Mereka akhirnya masuk, sedangkan
Nana pergi menuju dapur. Tak lama, dia kembali bersama asisten rumah tangga
yang membantunya membawa minuman dan hidangan ringan.
“Oh iya tan, kenalin ini Ivan dan
Nendra. Mereka temen aku, kebetulan semalem mereka di rumah jadi pagi ini
sekalian pulang mereka mau nganterin.”
“Salam kenal tante..”
Nana menyalami keduanya. Lalu ia
mempersilahkan mereka untuk mencicipi hidangan yang telah ditata di atas meja.
“Kalian pagi banget datengnya,
bukannya flight-nya jam 12 nanti. Itu
si Asya aja masih tidur.”
“Sengaja itu tan, si Dhava emang
mau buru-buru ketemu anak tante. Katanya kangen.” Jawab Ivan yang dihadiahi
pukulan oleh Dhava.
Melihat itu, Nana hanya tertawa.
Entah benar atau tidak, dia tidak mempermasalahkan alasan anak sahabatnya itu
dating sepagi ini ke rumahnya.
“Yaudah kalau gitu kamu bangunin
aja di kamarnya.”
“Tante ngasih izin si duda ini ke
kamar Asya?” Celetukan Ivan kembali dihadiahi pukulan di pahanya.
“Diem lo!” Peringat Dhava yang
hanya direspon tawa sambil menahan sakit oleh Ivan.
“Udah udah. Sana Dhav kalau mau
bangunin anaknya. Masih inget kamarnya dimana kan?”
Dhava mengangguk. “Masih tan.
Pintunya yang ada garis biru di samping kamar Bang Dirga kan?”
Nana mengangguk. Lalu dia
mempersilahkan Dhava untuk pergi ke kamar anaknya. Mungkin terdengar kurang
bijak karena membiarkan laki-laki dewasa mendatangi anak perempuan di kamarnya.
Namun jika boleh jujur, entah mengapa Nana sudah begitu percaya pada Dhava
sekali pun gelar duda yang sudah tersemat pada namanya.

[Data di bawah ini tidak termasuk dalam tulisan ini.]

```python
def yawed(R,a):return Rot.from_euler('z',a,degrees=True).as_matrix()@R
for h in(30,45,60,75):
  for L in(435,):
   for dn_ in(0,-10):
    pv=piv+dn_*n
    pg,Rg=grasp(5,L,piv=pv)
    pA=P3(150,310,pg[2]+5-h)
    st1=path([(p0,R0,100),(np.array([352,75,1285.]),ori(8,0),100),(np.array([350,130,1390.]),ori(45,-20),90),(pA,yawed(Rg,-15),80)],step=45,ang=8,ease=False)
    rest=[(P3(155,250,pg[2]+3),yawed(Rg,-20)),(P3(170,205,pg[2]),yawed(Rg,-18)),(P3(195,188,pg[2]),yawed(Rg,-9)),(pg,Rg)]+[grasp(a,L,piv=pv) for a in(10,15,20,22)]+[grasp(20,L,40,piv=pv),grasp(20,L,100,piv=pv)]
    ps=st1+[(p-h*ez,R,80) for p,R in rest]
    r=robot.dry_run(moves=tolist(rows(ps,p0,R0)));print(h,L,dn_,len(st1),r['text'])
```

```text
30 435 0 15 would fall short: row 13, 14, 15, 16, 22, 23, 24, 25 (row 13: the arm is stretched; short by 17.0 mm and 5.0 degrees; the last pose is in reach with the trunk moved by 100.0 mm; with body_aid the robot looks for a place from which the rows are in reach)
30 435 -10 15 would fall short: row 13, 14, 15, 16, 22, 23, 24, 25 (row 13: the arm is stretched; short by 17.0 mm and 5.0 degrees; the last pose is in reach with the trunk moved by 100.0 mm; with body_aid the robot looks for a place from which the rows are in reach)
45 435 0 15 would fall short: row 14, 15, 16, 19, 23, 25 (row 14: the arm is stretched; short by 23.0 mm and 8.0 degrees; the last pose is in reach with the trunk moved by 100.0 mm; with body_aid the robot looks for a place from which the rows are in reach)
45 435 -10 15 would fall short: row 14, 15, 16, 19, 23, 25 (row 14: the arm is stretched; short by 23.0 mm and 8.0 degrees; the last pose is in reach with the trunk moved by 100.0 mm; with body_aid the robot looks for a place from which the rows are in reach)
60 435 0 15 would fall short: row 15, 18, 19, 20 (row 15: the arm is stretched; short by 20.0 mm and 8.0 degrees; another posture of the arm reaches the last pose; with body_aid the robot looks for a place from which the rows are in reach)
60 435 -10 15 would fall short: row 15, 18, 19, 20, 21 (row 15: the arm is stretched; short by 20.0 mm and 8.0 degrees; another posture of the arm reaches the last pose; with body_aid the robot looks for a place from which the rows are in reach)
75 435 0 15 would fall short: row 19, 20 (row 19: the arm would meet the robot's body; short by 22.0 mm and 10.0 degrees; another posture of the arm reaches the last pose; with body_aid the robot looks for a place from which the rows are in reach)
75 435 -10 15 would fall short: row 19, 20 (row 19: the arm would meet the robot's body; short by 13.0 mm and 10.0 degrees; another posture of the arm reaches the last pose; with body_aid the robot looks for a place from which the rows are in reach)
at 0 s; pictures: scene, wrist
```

Dhava membuka pintu yang dimaksud
dengan perlahan. Dia tidak ingin membangunkan sang pemilik kamar karena
pergerakannya yang begitu kasar. Dia ingin membangunkan Asya secara perlahan
agar perempuan itu tidak terkejut atas keberadaannya.
Langkah pelan dan hati-hati
membawa Dhava menuju sisi ranjang dimana tubuh Asya menghadap. Bokongnya
mendarat di sisi kosong, masih dengan perlahan. Dalam diamnya ia memperhatikan
wajah terlelap Asya dengan tenang. Wajah perempuan itu terlihat begitu nyaman
dalam lelapnya. Bahkan Ketika Dhava mengangkat tangan untuk menyingkirkan
helaian rambut yang menutupi wajahnya, Asya sama sekali tidak terusik. Dia
tetap terjaga dalam mimpinya.
Sampai deheman dari depan pintu
membuat Dhava menarik tangannya dengan cepat. Ia langsung menoleh dan menemukan
Ivan tengah berdiri di ambang pintu dengan ponsel yang tengah mengarah
kepadanya.
“Ngapain lo?” Bisik Dhava yang
hanya dibalas gerakan kepala oleh Ivan.
Dhava yang melihat gerakan itu
langsung buru-buru menoleh kembali pada Asya yang tengah menggeliat di sana.
“Sya..”
Asya masih menggeliat. Saat
matanya terbuka, dia mengernyit lalu mengedarkan pandangannya ke seluruh
ruangan. Dhava sendiri tetap diam sambil menunggu Asya benar-benar tersadar.
“Dhav? Lo ngapain?”
“Jemput lo tuh..” Suara Ivan
membuat Asya yang masih setengah sadar langsung mengernyit sambil menoleh ke
arah sumber suara. Dia perhatikan sosok Ivan yang masih setia mengarahkan
ponselnya kepadanya, selama beberapa saat sebelum Asyaa buru-buru menutupi seluruh
tubuhnya dengan selimut.
“Sumpah, ini masih pagi. Kenapa
pada di sini?” Semburnya setelah seluruh ingatannya kembali.
“Alarm gua aja belum bunyi.” Tambahnya lagi masih di balik selimut.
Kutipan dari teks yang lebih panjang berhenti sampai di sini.